We believe that the people who live in a community know best how to make it more livable and safer. Sometimes, they just need the right tools or a small influx of resources to make it happen.

That’s what guided our collaboration with Street Lab. With a little extra support, Street Lab was able to work with their community partners and turn city streets into much-needed active open space for children during the city’s lockdown.

Lexington Ave. and 101st. during a visit by Street Lab last year. Photo courtesy of Street Lab.

“Spin has been a fantastic partner — supporting us with seed funding which is critical to launching new ideas, and also helping us make connections, having conversations, and being game for experimentation,” Street Lab co-founder Leslie Davol said in an interview with Spin. “We are so well aligned in the way that we both value public space and the civic importance of shared streets and a goal of supporting communities with the greatest needs. We’re grateful to have been able to work with Spin, and hope to be able to do more great things together in the future!”

This event on 34th Avenue was the culmination of a months-long collaboration between Spin and Street Lab that brought outdoor activities and programs to open streets in eight different places, the majority of which were near New York City Housing Authority (NYCHA) buildings, throughout the city.

“It was terrific,” said Jim Burke, a founding member of the 34th Avenue Open Streets Coalition. “We always get people, but we got a tremendous amount of people because they could see the play street from blocks away.”

Burke said, “we didn’t have the resources to do all we wanted to do. To have someone like Spin and Street Lab come in and help, it was really great. It enabled us to deliver cultural programming and bring joy to a dark time in our neighborhood’s history.”

Installing barriers to slow down car traffic in KCMO. These barriers were meant to show that the streets are open to local traffic only. Photo courtesy of Better Block Foundation and KCMO Public Works.

In the early days of the lockdowns, Kansas City Public Works department repurposed the city’s block party permit process to allow residents to get a new type of permit that would let them close low-traffic streets to through traffic. But the Public Works department was directing the bulk of its resources to the four major street closures just didn’t have enough material to provide every neighborhood with signage or barriers to really make it clear that the streets were closed to through traffic.
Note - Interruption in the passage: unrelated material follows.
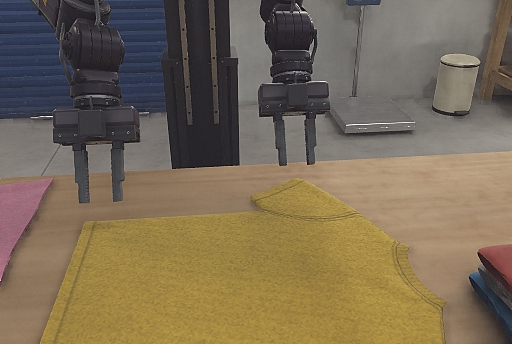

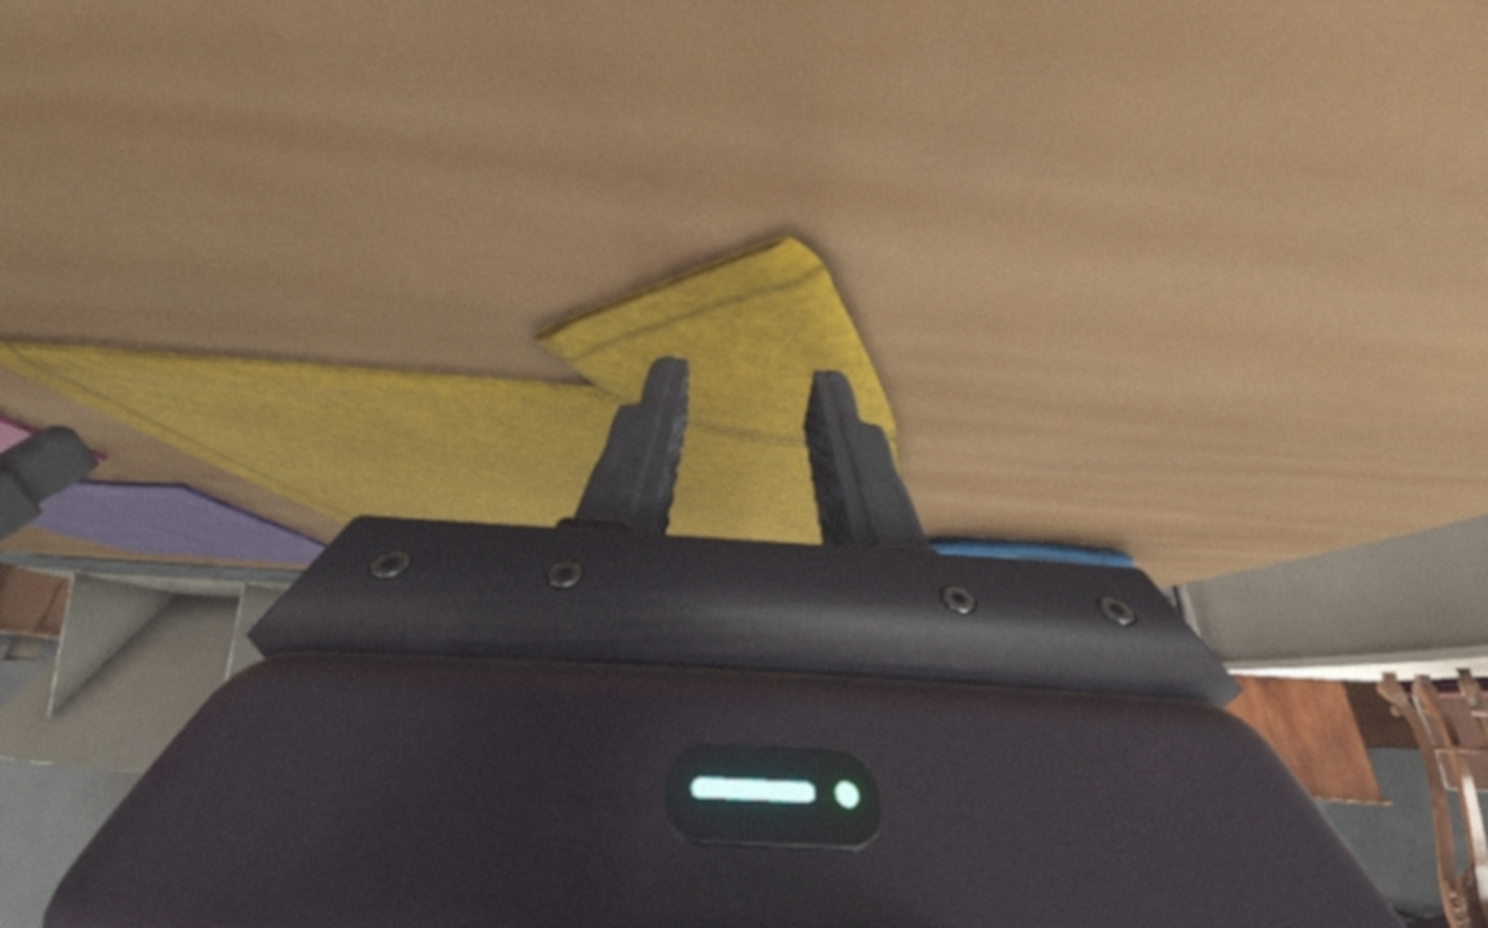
From our partners on the ground, we learned about what residents needed and how we could help. Our Streets team started to work with the Better Block Foundation to provide barriers, stencils, cones, and other physical materials needed to redirect non-local car traffic off of the neighborhood streets and show people where they can ride bikes, walk, and run safely. Residents were also able to request materials from BikeWalkKC to help facilitate their open street.

The partnership with Spin and Better Block Foundation partnership has “really allowed us to close that resource gap,” Maggie Green, public information officer for Kansas City’s Department of Public Works, told Spin. She was excited to see the project get off the ground. “We really wanted people to be able to go right outside their house for exercise or fresh air, rather than drive to a park,” she said.

Roller skaters enjoying the Alki Point Stay Healthy Street after one of many chalk night art parties in which community members decorated their street. Photo courtesy of Seattle Neighborhood Greenways.

The result was that people were put in charge of reimagining their own streets as places for more than just moving cars. While this was a response to the very specific reality of Covid-19 related lockdowns, the lasting impact has been that people got to experience how easily they themselves can transform their neighborhoods.

And the idea is spreading. At the end of 2020 we provided funding to Seattle Neighborhood Greenways, who has been working to implement a similar idea as part of the Seattle Department of Transportation’s Stay Healthy Streets program.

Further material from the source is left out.